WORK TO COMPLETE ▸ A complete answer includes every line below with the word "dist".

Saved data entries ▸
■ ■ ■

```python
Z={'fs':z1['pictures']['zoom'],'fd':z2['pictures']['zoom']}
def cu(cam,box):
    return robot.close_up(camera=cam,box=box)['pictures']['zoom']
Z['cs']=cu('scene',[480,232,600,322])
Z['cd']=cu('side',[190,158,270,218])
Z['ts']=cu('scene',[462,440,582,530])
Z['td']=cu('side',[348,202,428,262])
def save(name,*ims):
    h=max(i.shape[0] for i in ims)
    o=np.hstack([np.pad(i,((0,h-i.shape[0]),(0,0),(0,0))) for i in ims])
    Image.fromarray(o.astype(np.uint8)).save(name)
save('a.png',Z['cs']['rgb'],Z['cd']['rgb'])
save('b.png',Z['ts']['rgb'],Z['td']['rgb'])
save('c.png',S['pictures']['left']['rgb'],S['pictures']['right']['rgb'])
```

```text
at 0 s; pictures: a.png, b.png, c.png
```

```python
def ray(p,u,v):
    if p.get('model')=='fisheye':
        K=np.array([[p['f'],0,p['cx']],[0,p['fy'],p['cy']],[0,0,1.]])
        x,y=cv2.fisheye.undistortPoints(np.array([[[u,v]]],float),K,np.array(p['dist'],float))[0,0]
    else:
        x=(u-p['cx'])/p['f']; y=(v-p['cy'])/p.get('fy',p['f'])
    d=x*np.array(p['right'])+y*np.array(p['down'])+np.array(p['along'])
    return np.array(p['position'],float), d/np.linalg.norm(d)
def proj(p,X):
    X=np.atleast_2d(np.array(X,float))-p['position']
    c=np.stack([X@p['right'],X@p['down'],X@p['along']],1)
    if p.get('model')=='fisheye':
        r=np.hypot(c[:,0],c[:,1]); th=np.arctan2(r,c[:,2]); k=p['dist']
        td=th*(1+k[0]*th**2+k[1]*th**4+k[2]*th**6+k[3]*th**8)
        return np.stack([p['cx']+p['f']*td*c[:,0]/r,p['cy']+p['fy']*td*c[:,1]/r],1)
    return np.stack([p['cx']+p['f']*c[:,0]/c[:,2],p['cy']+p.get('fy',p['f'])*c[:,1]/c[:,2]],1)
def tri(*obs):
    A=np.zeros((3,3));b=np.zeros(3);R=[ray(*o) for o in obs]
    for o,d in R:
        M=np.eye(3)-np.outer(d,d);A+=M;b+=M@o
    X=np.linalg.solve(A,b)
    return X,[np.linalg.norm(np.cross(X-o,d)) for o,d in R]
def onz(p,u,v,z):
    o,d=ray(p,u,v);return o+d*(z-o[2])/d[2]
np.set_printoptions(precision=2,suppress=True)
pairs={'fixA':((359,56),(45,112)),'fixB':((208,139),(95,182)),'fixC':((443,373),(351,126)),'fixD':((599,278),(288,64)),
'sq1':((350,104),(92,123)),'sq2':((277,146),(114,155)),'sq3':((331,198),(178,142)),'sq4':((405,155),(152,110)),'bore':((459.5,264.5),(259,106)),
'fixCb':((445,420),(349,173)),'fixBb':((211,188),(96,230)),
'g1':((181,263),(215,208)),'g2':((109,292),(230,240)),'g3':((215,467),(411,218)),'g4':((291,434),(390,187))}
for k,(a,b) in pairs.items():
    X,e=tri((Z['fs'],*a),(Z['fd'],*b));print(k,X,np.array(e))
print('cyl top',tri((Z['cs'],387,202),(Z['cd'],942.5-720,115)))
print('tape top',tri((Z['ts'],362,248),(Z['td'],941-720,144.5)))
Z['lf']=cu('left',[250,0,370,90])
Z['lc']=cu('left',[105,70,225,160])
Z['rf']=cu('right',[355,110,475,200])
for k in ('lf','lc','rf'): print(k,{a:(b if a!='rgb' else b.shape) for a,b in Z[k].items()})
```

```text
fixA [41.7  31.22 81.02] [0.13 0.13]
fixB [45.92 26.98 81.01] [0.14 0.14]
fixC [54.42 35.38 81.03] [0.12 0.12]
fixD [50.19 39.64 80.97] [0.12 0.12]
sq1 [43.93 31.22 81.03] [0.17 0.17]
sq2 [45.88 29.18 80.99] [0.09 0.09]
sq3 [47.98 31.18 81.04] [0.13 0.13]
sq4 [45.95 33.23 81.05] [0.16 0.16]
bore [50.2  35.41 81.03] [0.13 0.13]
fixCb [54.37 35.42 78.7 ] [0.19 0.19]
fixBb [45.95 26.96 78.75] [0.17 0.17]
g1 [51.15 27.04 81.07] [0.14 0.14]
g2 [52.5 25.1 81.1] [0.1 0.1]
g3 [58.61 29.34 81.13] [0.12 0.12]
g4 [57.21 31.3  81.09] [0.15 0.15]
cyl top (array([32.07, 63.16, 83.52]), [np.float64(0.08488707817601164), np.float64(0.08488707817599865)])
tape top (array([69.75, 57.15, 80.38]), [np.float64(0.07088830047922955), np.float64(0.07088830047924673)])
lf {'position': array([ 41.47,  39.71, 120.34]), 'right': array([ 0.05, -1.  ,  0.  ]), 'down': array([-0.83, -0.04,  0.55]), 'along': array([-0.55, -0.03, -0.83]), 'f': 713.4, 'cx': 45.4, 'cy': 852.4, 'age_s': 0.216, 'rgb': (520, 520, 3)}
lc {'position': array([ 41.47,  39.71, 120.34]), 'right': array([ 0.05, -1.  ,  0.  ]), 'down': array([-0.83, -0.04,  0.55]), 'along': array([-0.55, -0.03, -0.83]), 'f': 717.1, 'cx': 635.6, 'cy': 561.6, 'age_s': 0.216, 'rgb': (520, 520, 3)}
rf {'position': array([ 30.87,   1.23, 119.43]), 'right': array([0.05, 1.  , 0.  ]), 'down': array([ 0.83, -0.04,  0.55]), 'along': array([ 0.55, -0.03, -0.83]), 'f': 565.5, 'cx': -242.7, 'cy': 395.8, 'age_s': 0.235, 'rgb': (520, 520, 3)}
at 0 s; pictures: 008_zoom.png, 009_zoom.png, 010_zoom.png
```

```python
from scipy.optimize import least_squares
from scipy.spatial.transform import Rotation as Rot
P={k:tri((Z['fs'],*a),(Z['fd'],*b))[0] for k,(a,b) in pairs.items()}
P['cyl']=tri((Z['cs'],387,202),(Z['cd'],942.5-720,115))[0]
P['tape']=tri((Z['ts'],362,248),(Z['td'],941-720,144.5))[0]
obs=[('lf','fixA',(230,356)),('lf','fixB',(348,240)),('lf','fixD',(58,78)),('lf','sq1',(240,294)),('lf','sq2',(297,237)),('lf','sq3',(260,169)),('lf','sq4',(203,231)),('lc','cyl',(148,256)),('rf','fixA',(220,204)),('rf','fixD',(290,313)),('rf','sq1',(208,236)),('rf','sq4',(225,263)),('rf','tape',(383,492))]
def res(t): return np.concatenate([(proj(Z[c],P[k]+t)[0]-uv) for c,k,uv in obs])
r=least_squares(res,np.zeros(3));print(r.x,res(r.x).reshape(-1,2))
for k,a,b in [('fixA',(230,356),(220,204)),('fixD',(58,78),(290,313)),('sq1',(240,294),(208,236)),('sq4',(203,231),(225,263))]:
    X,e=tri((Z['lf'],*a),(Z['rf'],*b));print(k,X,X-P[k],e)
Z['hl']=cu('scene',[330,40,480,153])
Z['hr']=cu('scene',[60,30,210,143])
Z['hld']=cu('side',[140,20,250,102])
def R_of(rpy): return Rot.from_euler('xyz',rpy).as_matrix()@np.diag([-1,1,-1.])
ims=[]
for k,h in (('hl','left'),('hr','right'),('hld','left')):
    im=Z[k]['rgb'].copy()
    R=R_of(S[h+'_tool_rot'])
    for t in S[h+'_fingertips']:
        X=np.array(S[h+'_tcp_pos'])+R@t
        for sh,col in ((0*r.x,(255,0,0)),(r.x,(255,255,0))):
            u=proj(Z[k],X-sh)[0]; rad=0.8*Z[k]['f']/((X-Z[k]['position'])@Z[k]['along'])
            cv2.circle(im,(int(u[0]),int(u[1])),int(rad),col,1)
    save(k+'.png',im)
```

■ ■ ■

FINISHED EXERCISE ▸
        x,y=cv2.fisheye.undistortPoints(np.array([[[u,v]]],float),K,np.array(p['dist'],float))[0,0]
        r=np.hypot(c[:,0],c[:,1]); th=np.arctan2(r,c[:,2]); k=p['dist']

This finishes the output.